Wygładzona Joanna Racewicz z synem w "Gali": Na cmentarz chodzę rzadziej. Mówi też o nowej miłości

"Wydaje ci się, że to niemożliwe - kochać kogoś, kogo nie ma, i jednocześnie mieć w sercu miejsce dla kogoś, kto właśnie się pojawił?" - wyretuszowana przez grafików Joanna Racewicz pozuje z synem na okładce "Gali", a w głębi numeru opowiada o rozliczeniach z przeszłością i zdawkowo, aluzyjnie sugeruje, że ma nową miłość.

Joanna Racewicz , wdowa po Pawle Janeczku, oficerze BOR, który zginął w katastrofie smoleńskiej, udzieliła "Gali" długiego wywiadu. Dowiadujemy się z niego, że dziennikarka na nowo układa sobie życie przy boku nowego ukochanego, którego tożsamości nie chce jednak ujawniać. Chociaż sporo opowiada o swoim życiu prywatnym i nawet pozuje do zdjęć z synem Igorem, to jednak twarz chłopca konsekwentnie pozostaje zakryta. Z wywiadu dowiadujemy się też, że okres intensywnej żałoby już minął.

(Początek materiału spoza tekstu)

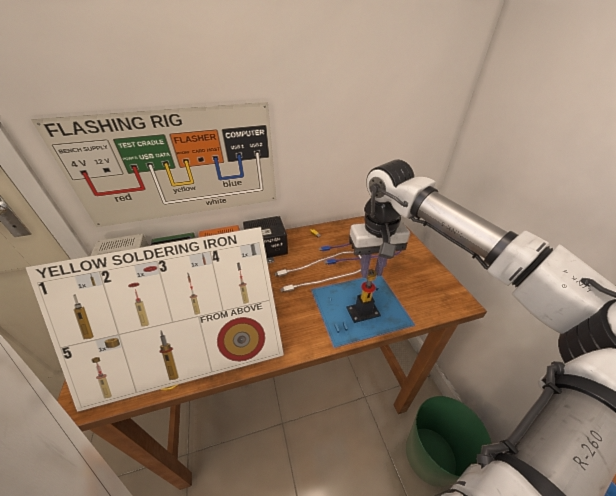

Żałoba ma tysiące twarzy i bardzo wiele kolejnych szczebli. Widocznie osiągnęłam wreszcie ten, na którym można już stanąć nieco pewniej. Mówię "nieco pewniej", bo do całkowitej i niezachwianej pewności jeszcze daleko. Pojawiła się zgoda na to, co się stało.

Racewicz nie odwiedza już tak często grobu męża.

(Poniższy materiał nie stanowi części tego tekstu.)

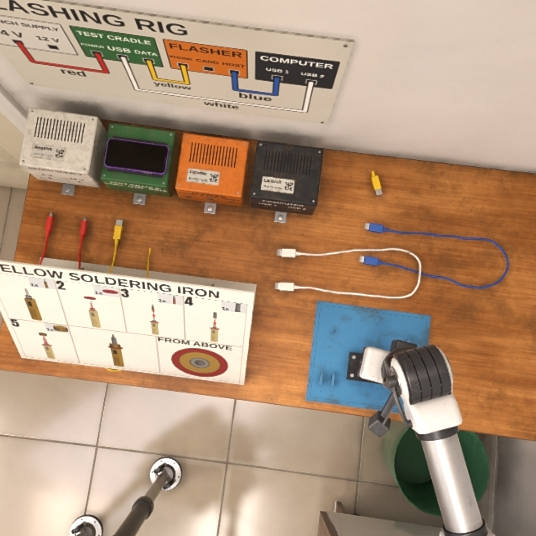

Chodzę rzadziej niż 4 lata temu. Zaraz po katastrofie Powązki były jak drugi dom. Moje dni długo wyglądały podobnie - syn do niani albo do przedszkola, a ja - na cmentarz. To było silniejsze niż rozsądek. przejmująca myśl w głowie - musisz tam pojechać, zapalić znicze, zawieźć kwiaty, wyczyścić płytę, posiedzieć i pomilczeć - mówiła w rozmowie z "Galą".

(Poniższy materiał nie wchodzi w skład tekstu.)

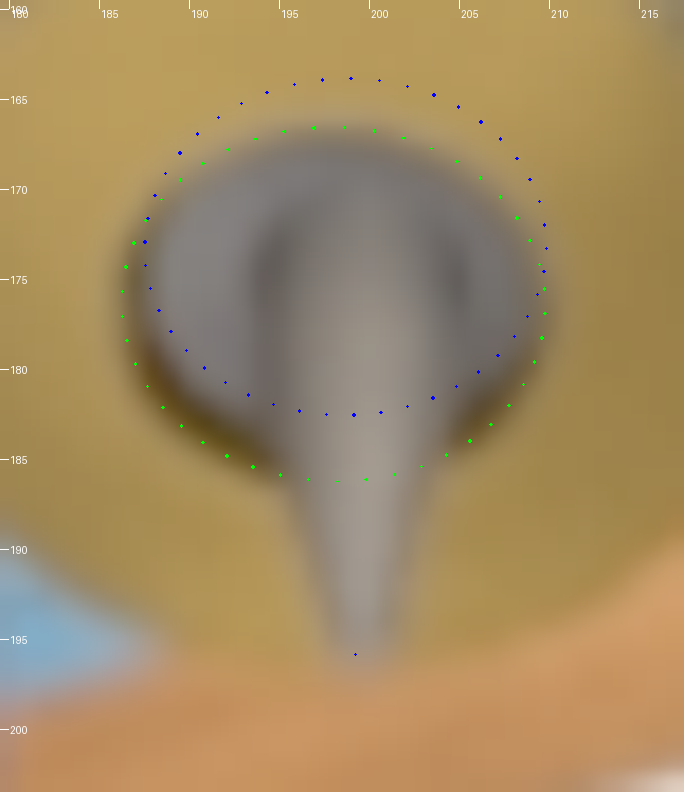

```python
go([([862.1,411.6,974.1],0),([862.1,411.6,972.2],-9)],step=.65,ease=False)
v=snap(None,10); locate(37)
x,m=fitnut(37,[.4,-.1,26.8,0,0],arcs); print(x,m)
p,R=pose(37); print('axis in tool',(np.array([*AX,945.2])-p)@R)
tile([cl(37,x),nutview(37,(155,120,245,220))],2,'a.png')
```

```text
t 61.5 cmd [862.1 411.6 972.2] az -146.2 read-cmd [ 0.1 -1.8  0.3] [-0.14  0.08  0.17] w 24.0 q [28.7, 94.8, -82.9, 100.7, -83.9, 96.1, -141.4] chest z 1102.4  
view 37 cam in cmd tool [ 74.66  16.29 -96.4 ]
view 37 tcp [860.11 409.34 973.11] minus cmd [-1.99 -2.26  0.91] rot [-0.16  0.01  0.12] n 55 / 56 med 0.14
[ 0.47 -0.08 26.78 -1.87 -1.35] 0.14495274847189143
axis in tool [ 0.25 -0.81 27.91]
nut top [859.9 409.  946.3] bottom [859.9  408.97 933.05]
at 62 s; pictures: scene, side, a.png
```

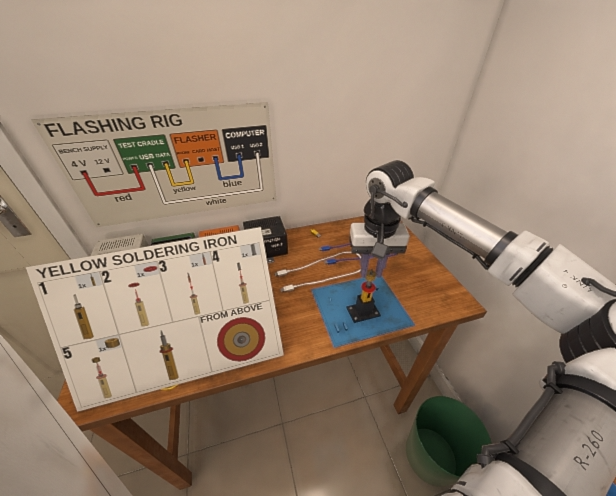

Dziennikarka spokoju szukała na Podlasiu.

Mistyczny, polski Wschód. Niemal w środku puszczy. Wyobraź sobie świat oderwany od rzeczywistości, ludzie żyjący zgodnie z zegarem natury, bez pogoni za czasem i zerami na koncie. Wyobraź sobie głuche jak pień telefony, ani skrawka gazety, nawet śladu sieci... Dla kogoś, kto zaczyna dzień od przeglądania serwisów i portali, to było jak kubeł zimnej wody - opowiadała.

Joanna Racewicz powoli otwiera się na nowe życie. Jednak o swojej nowej miłości nie chce się zbyt otwarcie wypowiadać.

Mam wsparcie - mówi enigmatycznie.

Przyznaje jednak, że uczucie rodziło się powoli.

To nie był żaden grom z jasnego nieba. Raczej szereg drobnych kroków, setki zdarzeń i emocji.

Stara się nie przejmować tym, że według niektórych do końca życia powinna być pogrążoną w żałobie wdową.

Przyzwolenie na nowe życie? Po co? Przecież wdowa już miała swoje "życie", drugie nie przysługuje. Próbuję tłumaczyć takie zachowania, takie wbijanie drugiego człowieka w ciasny gorset, ale - tak szczerze - nie pojmuję, skąd w ludziach tyle jadu i potrzeby drapowania się w szaty "jedynych sprawiedliwych (...). Powrót do świata jest fantastycznym przeżyciem. Uśmiechanie się do każdego poranka - też. "Ona już nie jest w żałobie" - może powiedzieć ktoś zniesmaczony. Bardzo proszę. Niech ocenia, jak dusza zapragnie.

Wyciszona Racewicz z optymizmem patrzy w przyszłość.

Wydaje ci się, że to niemożliwe - kochać kogoś, kogo nie ma, i jednocześnie mieć w sercu miejsce dla kogoś, kto właśnie się pojawił? Życie dostarcza aż nadto dowodów, że to się dzieje, że zdarza się nie tylko na filmach. Czy można powiedzieć, że jestem - mimo wszystko - w dobrej sytuacji? Rozwód zwykle zabija uczucie. Śmierć, szczególnie ta nieoczekiwana, nagła, sprawia, że miłość zostaje w tobie na zawsze. I że jest obok niej miejsce na coś zupełnie nowego.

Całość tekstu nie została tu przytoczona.